So, the possible $200 million question is: What to spend it on?

There are good ideas still on the wish list compiled by the region’s business and political leaders — like a bus rapid-transit system along Nicolls Road in Suffolk County and a new train station at BNL. But our state senators should resist the reflexive urge to get some for their districts.

It’s time to put a lot of eggs in one basket. It’s time to fully fund a new terminal on the north side of Long Island MacArthur Airport.

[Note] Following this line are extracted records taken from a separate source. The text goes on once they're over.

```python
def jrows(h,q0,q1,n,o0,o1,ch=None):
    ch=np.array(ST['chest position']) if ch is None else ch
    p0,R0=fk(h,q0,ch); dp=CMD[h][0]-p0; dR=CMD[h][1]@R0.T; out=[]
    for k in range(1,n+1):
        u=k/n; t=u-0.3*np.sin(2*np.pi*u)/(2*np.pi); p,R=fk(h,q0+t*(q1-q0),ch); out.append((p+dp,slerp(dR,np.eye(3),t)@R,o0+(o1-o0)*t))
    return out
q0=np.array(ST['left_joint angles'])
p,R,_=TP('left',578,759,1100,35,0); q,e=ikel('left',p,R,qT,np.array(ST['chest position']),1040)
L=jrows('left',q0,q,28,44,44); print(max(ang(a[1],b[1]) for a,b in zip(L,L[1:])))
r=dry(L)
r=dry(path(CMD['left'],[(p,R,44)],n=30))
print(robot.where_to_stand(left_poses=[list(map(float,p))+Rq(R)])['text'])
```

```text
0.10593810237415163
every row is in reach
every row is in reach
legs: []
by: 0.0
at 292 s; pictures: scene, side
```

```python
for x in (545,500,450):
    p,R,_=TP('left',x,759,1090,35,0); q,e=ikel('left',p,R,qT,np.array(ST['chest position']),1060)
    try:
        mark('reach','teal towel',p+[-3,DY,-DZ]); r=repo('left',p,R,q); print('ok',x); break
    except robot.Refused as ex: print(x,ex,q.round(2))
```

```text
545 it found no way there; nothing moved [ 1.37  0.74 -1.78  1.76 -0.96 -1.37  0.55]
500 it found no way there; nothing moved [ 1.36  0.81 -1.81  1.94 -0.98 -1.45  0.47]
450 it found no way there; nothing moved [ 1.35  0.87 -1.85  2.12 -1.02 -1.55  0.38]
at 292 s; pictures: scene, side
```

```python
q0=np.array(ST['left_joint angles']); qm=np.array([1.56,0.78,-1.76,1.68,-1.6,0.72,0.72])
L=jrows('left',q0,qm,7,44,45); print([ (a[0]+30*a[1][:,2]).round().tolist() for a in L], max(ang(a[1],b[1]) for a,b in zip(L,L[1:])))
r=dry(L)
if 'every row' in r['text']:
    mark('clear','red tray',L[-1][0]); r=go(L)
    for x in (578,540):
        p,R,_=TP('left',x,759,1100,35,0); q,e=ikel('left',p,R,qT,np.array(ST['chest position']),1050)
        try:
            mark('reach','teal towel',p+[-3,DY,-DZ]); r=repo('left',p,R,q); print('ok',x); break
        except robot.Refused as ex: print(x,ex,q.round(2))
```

That, too, is on the wish list. The state already has committed $20 million for a new customs facility and a direct connection between the airport and the Long Island Rail Road. It doesn’t get more direct than the short distance from the Ronkonkoma station and that huge redevelopment to a terminal just across the tracks. And there are few game-changers bigger for the region than one that finally would unlock the airport’s potential — through international travel, more domestic flights, and faster connections via the ongoing second rail project in Suffolk and the third track proposal in Nassau.

With prospects uncertain for a federal infrastructure bill, Long Island’s state senators and business leaders should make a full-court press on Gov. Andrew M. Cuomo for the $100 million, give or take, needed for the terminal, while making sure that Suffolk and the Town of Islip, which owns the airport, are kicking in. They’ll probably find a willing champion in the infrastructure-happy governor.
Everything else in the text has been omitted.